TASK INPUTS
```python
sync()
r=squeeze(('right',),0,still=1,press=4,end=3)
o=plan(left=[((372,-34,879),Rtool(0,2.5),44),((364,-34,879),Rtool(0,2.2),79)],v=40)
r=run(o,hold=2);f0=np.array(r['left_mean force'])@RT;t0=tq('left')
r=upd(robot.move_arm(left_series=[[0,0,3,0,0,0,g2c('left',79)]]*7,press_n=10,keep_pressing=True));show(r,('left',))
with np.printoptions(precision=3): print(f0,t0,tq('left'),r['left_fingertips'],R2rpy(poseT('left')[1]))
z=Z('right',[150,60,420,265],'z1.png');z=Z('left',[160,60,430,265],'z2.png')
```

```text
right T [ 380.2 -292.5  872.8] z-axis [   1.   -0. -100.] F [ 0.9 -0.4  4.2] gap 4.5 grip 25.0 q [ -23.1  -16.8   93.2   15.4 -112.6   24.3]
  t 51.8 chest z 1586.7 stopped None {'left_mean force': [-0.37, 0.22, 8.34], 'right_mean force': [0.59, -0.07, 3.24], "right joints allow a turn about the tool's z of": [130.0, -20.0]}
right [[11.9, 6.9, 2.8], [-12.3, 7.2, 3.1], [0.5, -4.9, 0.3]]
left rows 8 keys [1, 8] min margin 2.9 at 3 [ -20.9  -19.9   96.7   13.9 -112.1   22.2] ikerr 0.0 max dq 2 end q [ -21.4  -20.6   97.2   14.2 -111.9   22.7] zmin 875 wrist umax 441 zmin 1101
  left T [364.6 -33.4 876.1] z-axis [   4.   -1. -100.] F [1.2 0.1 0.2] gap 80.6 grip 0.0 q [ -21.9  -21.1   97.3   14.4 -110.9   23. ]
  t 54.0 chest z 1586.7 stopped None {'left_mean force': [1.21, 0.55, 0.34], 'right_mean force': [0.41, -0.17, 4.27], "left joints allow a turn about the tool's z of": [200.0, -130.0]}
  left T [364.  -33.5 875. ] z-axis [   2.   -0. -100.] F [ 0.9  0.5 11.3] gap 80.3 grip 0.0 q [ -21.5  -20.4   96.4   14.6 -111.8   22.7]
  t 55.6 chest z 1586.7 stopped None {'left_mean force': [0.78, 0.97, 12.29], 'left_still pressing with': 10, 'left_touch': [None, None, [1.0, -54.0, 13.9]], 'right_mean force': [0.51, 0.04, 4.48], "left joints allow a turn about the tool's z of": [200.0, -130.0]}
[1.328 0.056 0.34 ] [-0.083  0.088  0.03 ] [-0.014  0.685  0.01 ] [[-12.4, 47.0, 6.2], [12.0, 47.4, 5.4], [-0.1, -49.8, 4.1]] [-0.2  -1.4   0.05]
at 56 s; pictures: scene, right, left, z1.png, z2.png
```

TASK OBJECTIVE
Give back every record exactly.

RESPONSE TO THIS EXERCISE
```python
sync()
r=squeeze(('right',),0,still=1,press=4,end=3)
o=plan(left=[((372,-34,879),Rtool(0,2.5),44),((364,-34,879),Rtool(0,2.2),79)],v=40)
r=run(o,hold=2);f0=np.array(r['left_mean force'])@RT;t0=tq('left')
r=upd(robot.move_arm(left_series=[[0,0,3,0,0,0,g2c('left',79)]]*7,press_n=10,keep_pressing=True));show(r,('left',))
with np.printoptions(precision=3): print(f0,t0,tq('left'),r['left_fingertips'],R2rpy(poseT('left')[1]))
z=Z('right',[150,60,420,265],'z1.png');z=Z('left',[160,60,430,265],'z2.png')
```

```text
right T [ 380.2 -292.5  872.8] z-axis [   1.   -0. -100.] F [ 0.9 -0.4  4.2] gap 4.5 grip 25.0 q [ -23.1  -16.8   93.2   15.4 -112.6   24.3]
  t 51.8 chest z 1586.7 stopped None {'left_mean force': [-0.37, 0.22, 8.34], 'right_mean force': [0.59, -0.07, 3.24], "right joints allow a turn about the tool's z of": [130.0, -20.0]}
right [[11.9, 6.9, 2.8], [-12.3, 7.2, 3.1], [0.5, -4.9, 0.3]]
left rows 8 keys [1, 8] min margin 2.9 at 3 [ -20.9  -19.9   96.7   13.9 -112.1   22.2] ikerr 0.0 max dq 2 end q [ -21.4  -20.6   97.2   14.2 -111.9   22.7] zmin 875 wrist umax 441 zmin 1101
  left T [364.6 -33.4 876.1] z-axis [   4.   -1. -100.] F [1.2 0.1 0.2] gap 80.6 grip 0.0 q [ -21.9  -21.1   97.3   14.4 -110.9   23. ]
  t 54.0 chest z 1586.7 stopped None {'left_mean force': [1.21, 0.55, 0.34], 'right_mean force': [0.41, -0.17, 4.27], "left joints allow a turn about the tool's z of": [200.0, -130.0]}
  left T [364.  -33.5 875. ] z-axis [   2.   -0. -100.] F [ 0.9  0.5 11.3] gap 80.3 grip 0.0 q [ -21.5  -20.4   96.4   14.6 -111.8   22.7]
  t 55.6 chest z 1586.7 stopped None {'left_mean force': [0.78, 0.97, 12.29], 'left_still pressing with': 10, 'left_touch': [None, None, [1.0, -54.0, 13.9]], 'right_mean force': [0.51, 0.04, 4.48], "left joints allow a turn about the tool's z of": [200.0, -130.0]}
[1.328 0.056 0.34 ] [-0.083  0.088  0.03 ] [-0.014  0.685  0.01 ] [[-12.4, 47.0, 6.2], [12.0, 47.4, 5.4], [-0.1, -49.8, 4.1]] [-0.2  -1.4   0.05]
at 56 s; pictures: scene, right, left, z1.png, z2.png
```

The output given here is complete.